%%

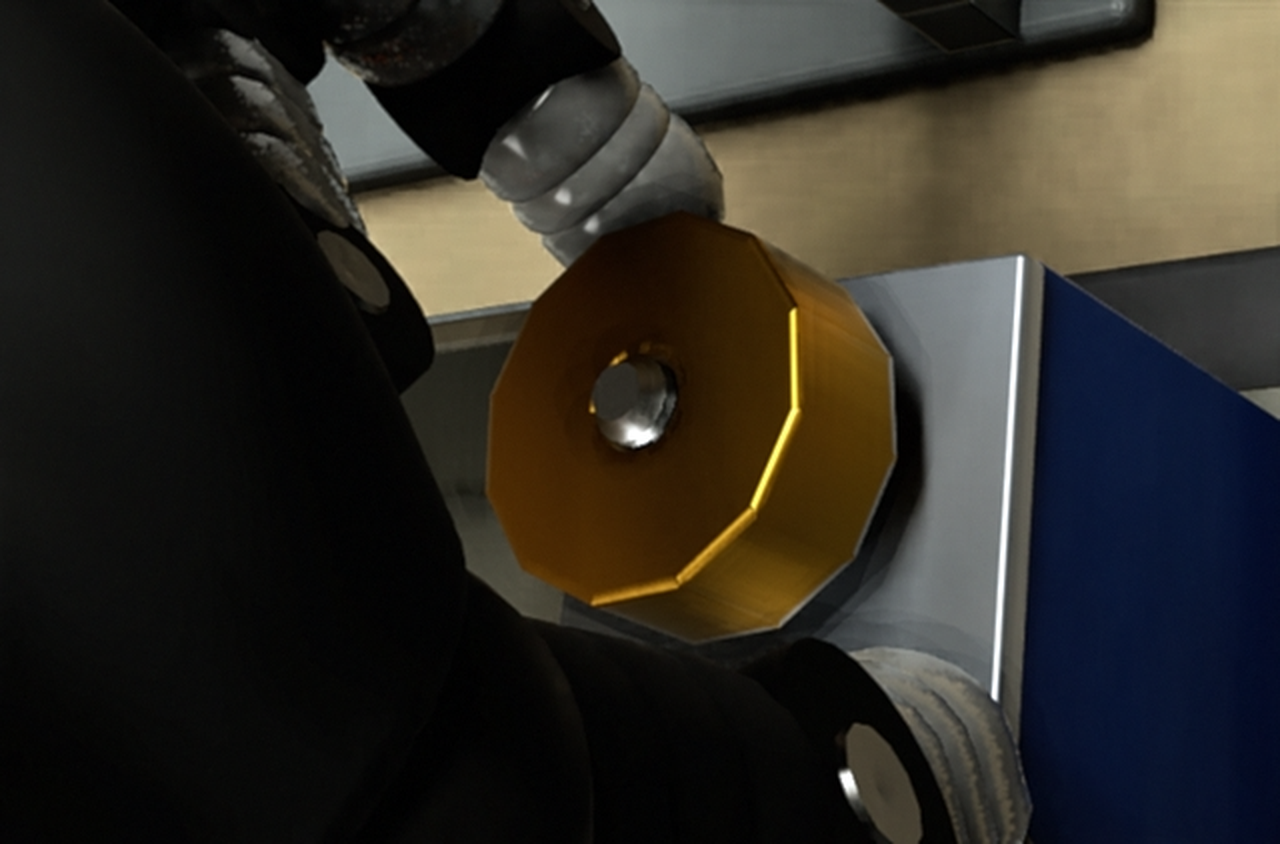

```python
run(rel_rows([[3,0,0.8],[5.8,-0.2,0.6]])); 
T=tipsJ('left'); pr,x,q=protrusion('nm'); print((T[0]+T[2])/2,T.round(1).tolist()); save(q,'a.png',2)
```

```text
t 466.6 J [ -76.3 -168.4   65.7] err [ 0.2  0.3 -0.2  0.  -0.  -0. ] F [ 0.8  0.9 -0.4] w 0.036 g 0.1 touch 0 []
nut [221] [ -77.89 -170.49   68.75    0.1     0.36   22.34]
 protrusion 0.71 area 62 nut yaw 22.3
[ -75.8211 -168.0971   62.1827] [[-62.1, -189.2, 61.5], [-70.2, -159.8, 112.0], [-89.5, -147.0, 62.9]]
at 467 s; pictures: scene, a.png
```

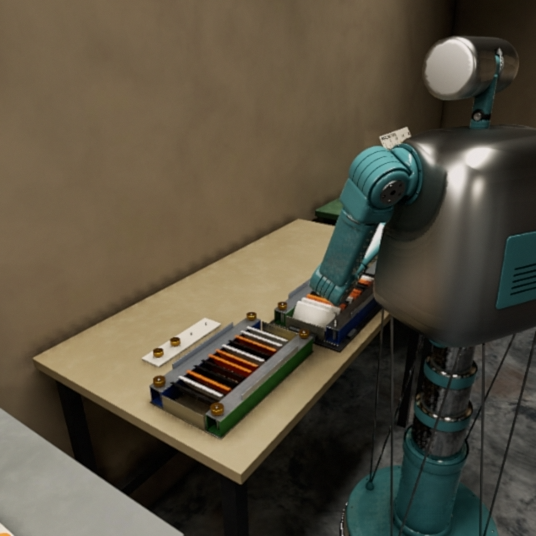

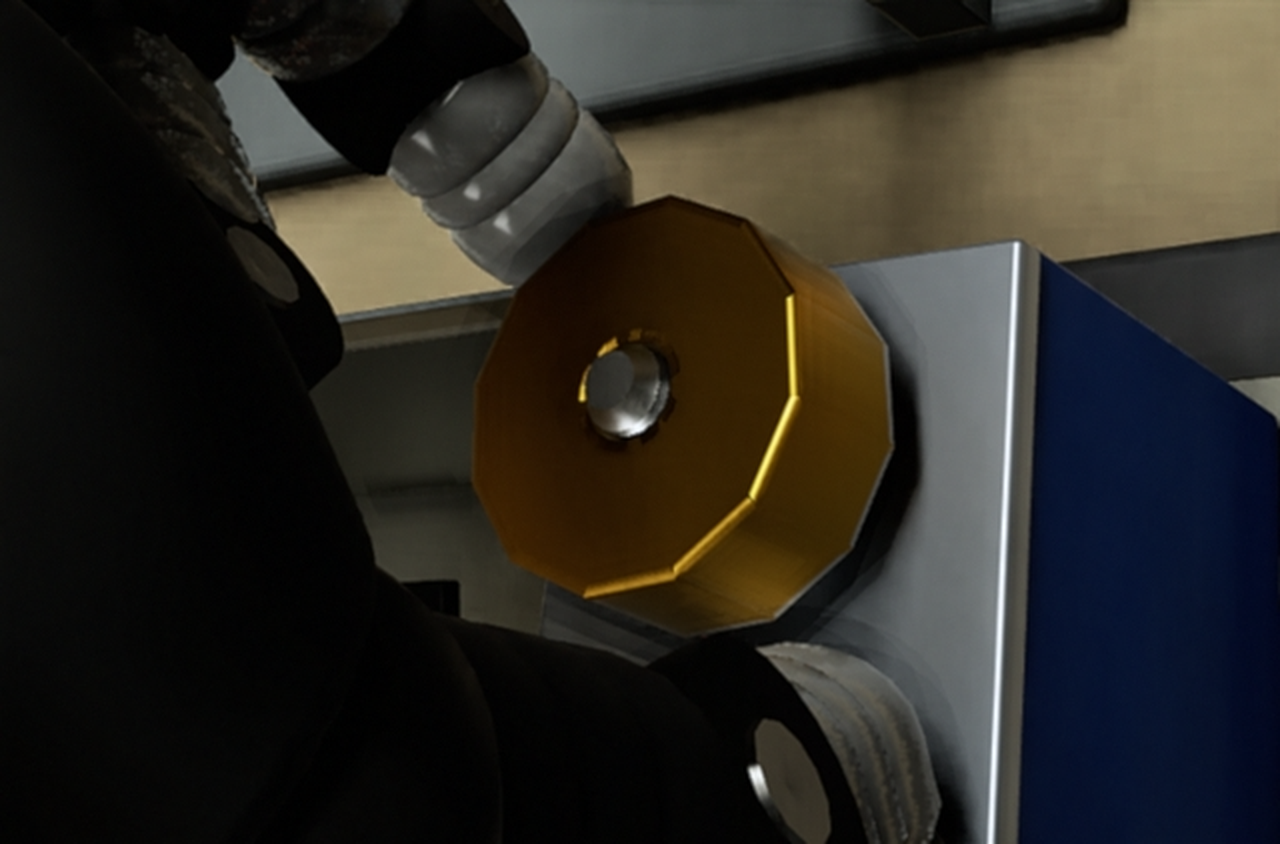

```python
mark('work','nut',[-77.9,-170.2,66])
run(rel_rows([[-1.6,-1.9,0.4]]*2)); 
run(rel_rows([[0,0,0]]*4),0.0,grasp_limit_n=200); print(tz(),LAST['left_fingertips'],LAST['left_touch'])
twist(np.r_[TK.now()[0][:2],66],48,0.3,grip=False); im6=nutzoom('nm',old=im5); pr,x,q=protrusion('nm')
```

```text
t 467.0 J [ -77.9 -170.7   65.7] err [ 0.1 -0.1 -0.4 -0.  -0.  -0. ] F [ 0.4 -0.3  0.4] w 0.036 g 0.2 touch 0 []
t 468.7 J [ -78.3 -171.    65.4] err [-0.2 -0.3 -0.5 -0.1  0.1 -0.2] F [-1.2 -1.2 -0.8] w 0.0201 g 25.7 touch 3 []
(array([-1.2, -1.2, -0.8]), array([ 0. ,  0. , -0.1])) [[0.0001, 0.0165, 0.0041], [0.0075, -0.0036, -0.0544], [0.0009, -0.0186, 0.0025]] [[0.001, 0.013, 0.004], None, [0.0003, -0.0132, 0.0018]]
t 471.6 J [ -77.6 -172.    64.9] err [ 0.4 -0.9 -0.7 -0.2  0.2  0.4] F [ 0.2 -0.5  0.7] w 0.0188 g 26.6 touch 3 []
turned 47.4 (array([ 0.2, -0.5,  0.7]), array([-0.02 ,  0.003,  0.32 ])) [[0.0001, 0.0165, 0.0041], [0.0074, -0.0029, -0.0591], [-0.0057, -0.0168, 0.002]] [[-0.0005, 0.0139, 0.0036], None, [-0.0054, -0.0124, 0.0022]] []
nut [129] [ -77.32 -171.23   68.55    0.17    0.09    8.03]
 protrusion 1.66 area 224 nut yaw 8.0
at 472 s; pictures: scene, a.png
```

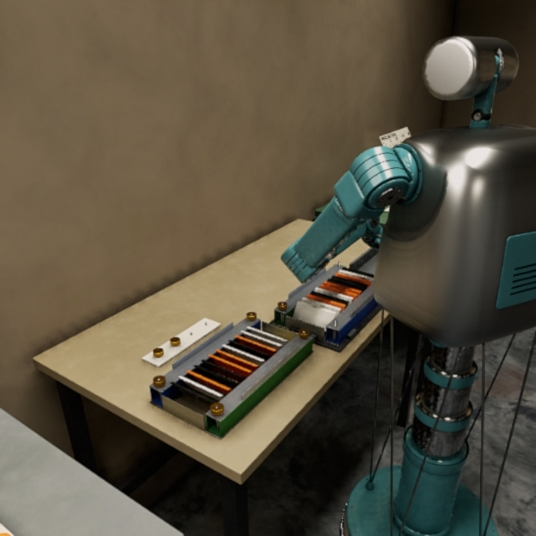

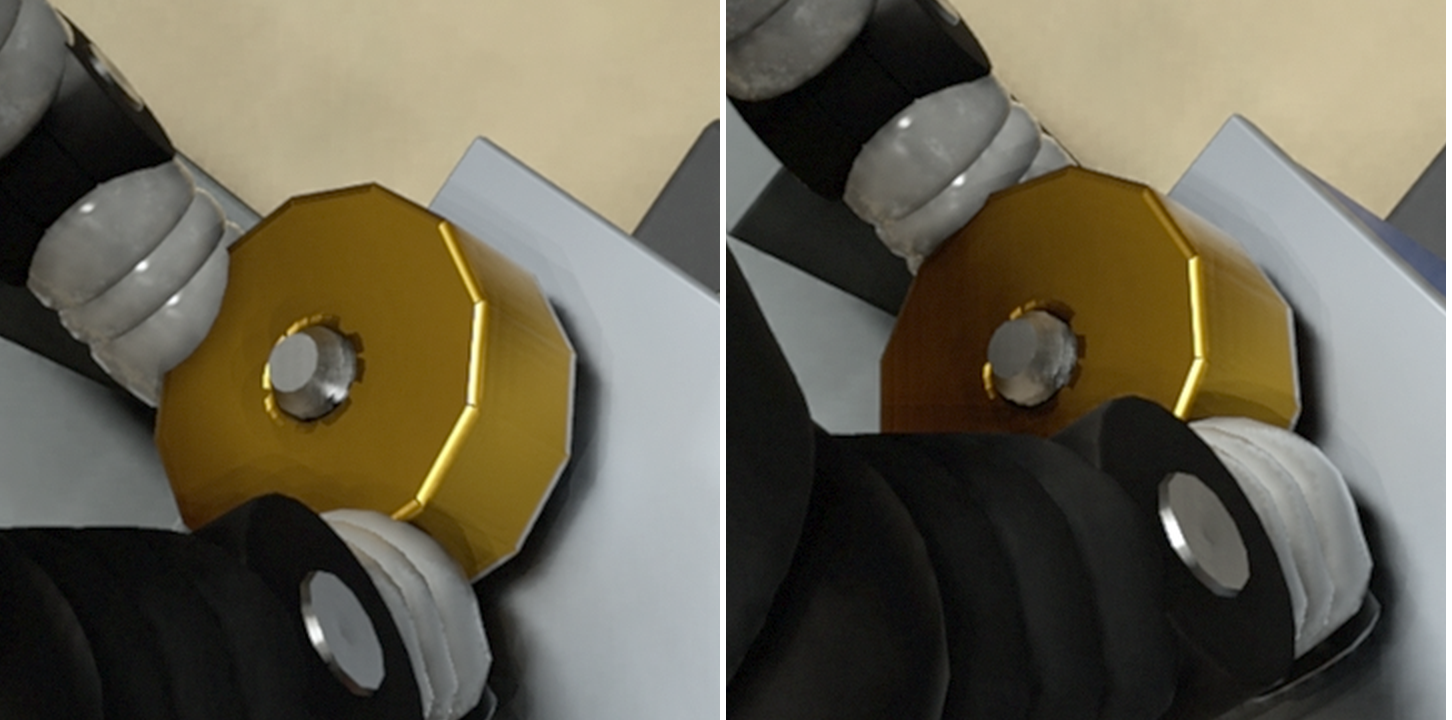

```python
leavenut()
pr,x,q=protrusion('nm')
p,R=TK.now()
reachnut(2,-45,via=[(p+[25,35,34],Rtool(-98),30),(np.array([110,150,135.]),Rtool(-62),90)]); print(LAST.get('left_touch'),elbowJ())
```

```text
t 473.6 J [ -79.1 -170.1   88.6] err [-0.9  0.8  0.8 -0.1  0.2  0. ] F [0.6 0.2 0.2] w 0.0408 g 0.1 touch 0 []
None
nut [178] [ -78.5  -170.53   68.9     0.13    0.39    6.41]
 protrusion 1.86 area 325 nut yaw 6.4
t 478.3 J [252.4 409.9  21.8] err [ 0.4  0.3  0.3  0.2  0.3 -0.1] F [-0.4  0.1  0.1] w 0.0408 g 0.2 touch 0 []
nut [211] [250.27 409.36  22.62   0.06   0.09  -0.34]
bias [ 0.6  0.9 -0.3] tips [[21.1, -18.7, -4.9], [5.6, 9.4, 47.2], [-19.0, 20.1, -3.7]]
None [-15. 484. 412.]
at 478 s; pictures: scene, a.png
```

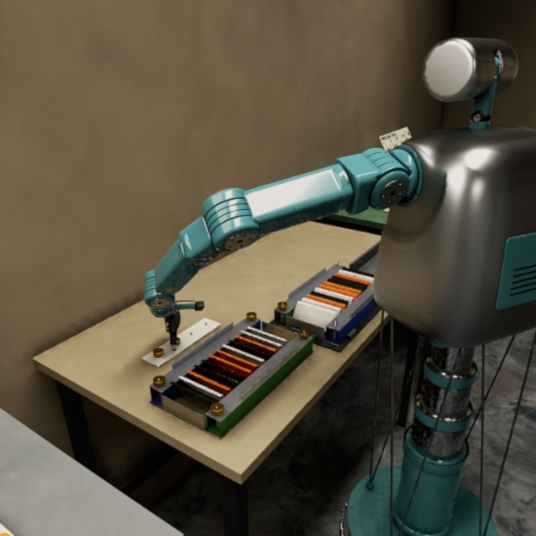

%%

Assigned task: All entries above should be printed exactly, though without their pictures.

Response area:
```python
run(rel_rows([[3,0,0.8],[5.8,-0.2,0.6]])); 
T=tipsJ('left'); pr,x,q=protrusion('nm'); print((T[0]+T[2])/2,T.round(1).tolist()); save(q,'a.png',2)
```

```text
t 466.6 J [ -76.3 -168.4   65.7] err [ 0.2  0.3 -0.2  0.  -0.  -0. ] F [ 0.8  0.9 -0.4] w 0.036 g 0.1 touch 0 []
nut [221] [ -77.89 -170.49   68.75    0.1     0.36   22.34]
 protrusion 0.71 area 62 nut yaw 22.3
[ -75.8211 -168.0971   62.1827] [[-62.1, -189.2, 61.5], [-70.2, -159.8, 112.0], [-89.5, -147.0, 62.9]]
at 467 s; pictures: scene, a.png
```



```python
mark('work','nut',[-77.9,-170.2,66])
run(rel_rows([[-1.6,-1.9,0.4]]*2)); 
run(rel_rows([[0,0,0]]*4),0.0,grasp_limit_n=200); print(tz(),LAST['left_fingertips'],LAST['left_touch'])
twist(np.r_[TK.now()[0][:2],66],48,0.3,grip=False); im6=nutzoom('nm',old=im5); pr,x,q=protrusion('nm')
```

```text
t 467.0 J [ -77.9 -170.7   65.7] err [ 0.1 -0.1 -0.4 -0.  -0.  -0. ] F [ 0.4 -0.3  0.4] w 0.036 g 0.2 touch 0 []
t 468.7 J [ -78.3 -171.    65.4] err [-0.2 -0.3 -0.5 -0.1  0.1 -0.2] F [-1.2 -1.2 -0.8] w 0.0201 g 25.7 touch 3 []
(array([-1.2, -1.2, -0.8]), array([ 0. ,  0. , -0.1])) [[0.0001, 0.0165, 0.0041], [0.0075, -0.0036, -0.0544], [0.0009, -0.0186, 0.0025]] [[0.001, 0.013, 0.004], None, [0.0003, -0.0132, 0.0018]]
t 471.6 J [ -77.6 -172.    64.9] err [ 0.4 -0.9 -0.7 -0.2  0.2  0.4] F [ 0.2 -0.5  0.7] w 0.0188 g 26.6 touch 3 []
turned 47.4 (array([ 0.2, -0.5,  0.7]), array([-0.02 ,  0.003,  0.32 ])) [[0.0001, 0.0165, 0.0041], [0.0074, -0.0029, -0.0591], [-0.0057, -0.0168, 0.002]] [[-0.0005, 0.0139, 0.0036], None, [-0.0054, -0.0124, 0.0022]] []
nut [129] [ -77.32 -171.23   68.55    0.17    0.09    8.03]
 protrusion 1.66 area 224 nut yaw 8.0
at 472 s; pictures: scene, a.png
```



```python
leavenut()
pr,x,q=protrusion('nm')
p,R=TK.now()
reachnut(2,-45,via=[(p+[25,35,34],Rtool(-98),30),(np.array([110,150,135.]),Rtool(-62),90)]); print(LAST.get('left_touch'),elbowJ())
```

```text
t 473.6 J [ -79.1 -170.1   88.6] err [-0.9  0.8  0.8 -0.1  0.2  0. ] F [0.6 0.2 0.2] w 0.0408 g 0.1 touch 0 []
None
nut [178] [ -78.5  -170.53   68.9     0.13    0.39    6.41]
 protrusion 1.86 area 325 nut yaw 6.4
t 478.3 J [252.4 409.9  21.8] err [ 0.4  0.3  0.3  0.2  0.3 -0.1] F [-0.4  0.1  0.1] w 0.0408 g 0.2 touch 0 []
nut [211] [250.27 409.36  22.62   0.06   0.09  -0.34]
bias [ 0.6  0.9 -0.3] tips [[21.1, -18.7, -4.9], [5.6, 9.4, 47.2], [-19.0, 20.1, -3.7]]
None [-15. 484. 412.]
at 478 s; pictures: scene, a.png
```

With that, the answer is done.